Nigeria Paves the Way for Crypto Regulation: Licensing and Tax Overhaul Ahead
Nigeria’s Securities and Exchange Commission (SEC) is set to take a significant step in regulating the cryptocurrency and virtual asset industry within the country. In a series of developments, the SEC plans to issue its first-ever licenses for digital service providers and tokenized assets as early as this month, August 2024.
According to Emomotimi Agama, the SEC Director-General, this move is driven by the rapid growth and increasing adoption of cryptocurrencies in Nigeria. “Being a crypto and fintech enthusiast, I can tell you this is going to happen sooner than expected. We must support the youth of this country in harnessing the benefits that fintech offers. The market is vast and continues to grow,” Agama said in an interview with Bloomberg.
Nigeria’s decision to introduce a licensing regime for virtual asset service providers (VASPs) aligns with the regulatory actions taken by other global markets, such as the European Union, South Africa, and Botswana.

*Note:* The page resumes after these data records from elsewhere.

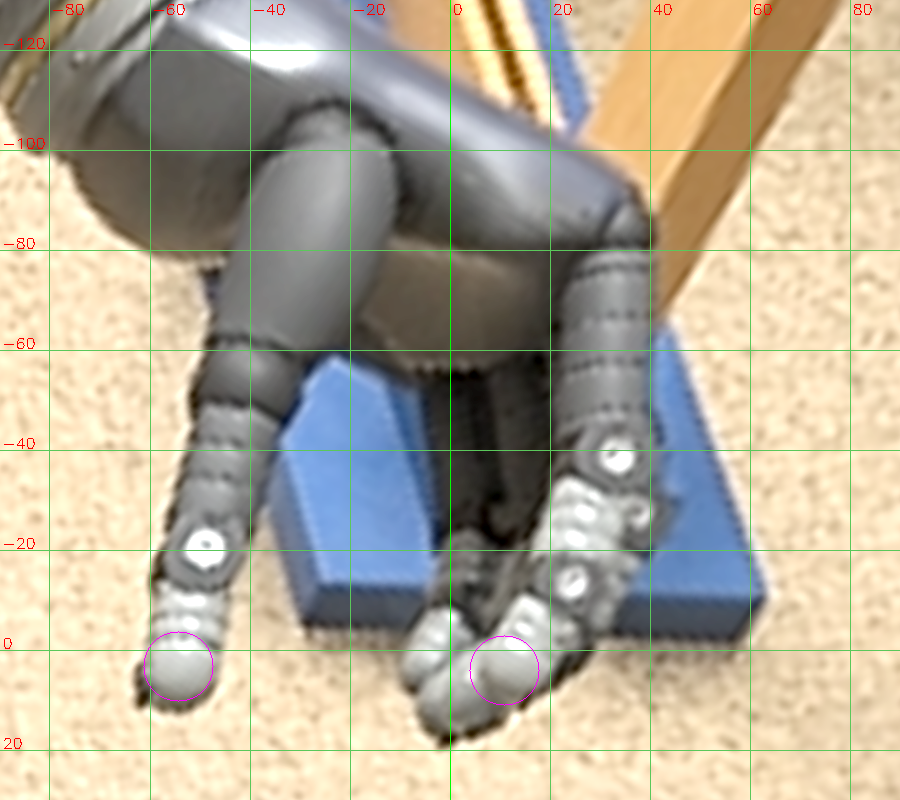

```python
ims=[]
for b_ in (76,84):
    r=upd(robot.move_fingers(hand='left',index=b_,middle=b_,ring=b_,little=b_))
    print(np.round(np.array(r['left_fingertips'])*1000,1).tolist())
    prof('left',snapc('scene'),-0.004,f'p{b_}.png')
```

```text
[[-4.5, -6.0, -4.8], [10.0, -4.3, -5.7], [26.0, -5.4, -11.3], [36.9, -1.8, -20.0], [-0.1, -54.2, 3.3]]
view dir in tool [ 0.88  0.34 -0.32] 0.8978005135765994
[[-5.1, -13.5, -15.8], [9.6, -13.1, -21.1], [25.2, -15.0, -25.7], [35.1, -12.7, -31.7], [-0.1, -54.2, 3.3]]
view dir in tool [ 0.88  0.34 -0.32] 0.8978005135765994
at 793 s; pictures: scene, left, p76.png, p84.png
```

This step aims to bring more structure and oversight to the crypto ecosystem, addressing concerns over currency manipulation and investor protection.
Alongside the licensing initiative, the Nigerian government is also preparing to introduce a new tax bill by September 2024. The Federal Inland Revenue Service (FIRS) plans to outline regulations and taxation for cryptocurrency transactions, ensuring that the government can benefit from the growing crypto activities within the country.
This development comes after a period of challenges for the Nigerian crypto market, including a previous ban on banks facilitating crypto transactions. The authorities were concerned about the impact of these activities on the value of the naira, the local currency, which has faced significant depreciation against the US dollar.
The SEC’s upcoming licensing regime and the planned tax legislation are expected to provide a more structured and transparent environment for digital asset transactions in Nigeria. This move is anticipated to further integrate cryptocurrencies and other virtual assets into the country’s financial system, while also addressing the government’s concerns over currency manipulation and tax evasion.
As Nigeria takes these proactive steps, the crypto industry in the country is closely watching the regulatory landscape. Some exchanges, such as OKX, have already discontinued their services in the region due to changes in local regulations. However, the broader expectation is that the new licensing and tax framework will create a more stable and secure environment for the crypto market to thrive in Nigeria.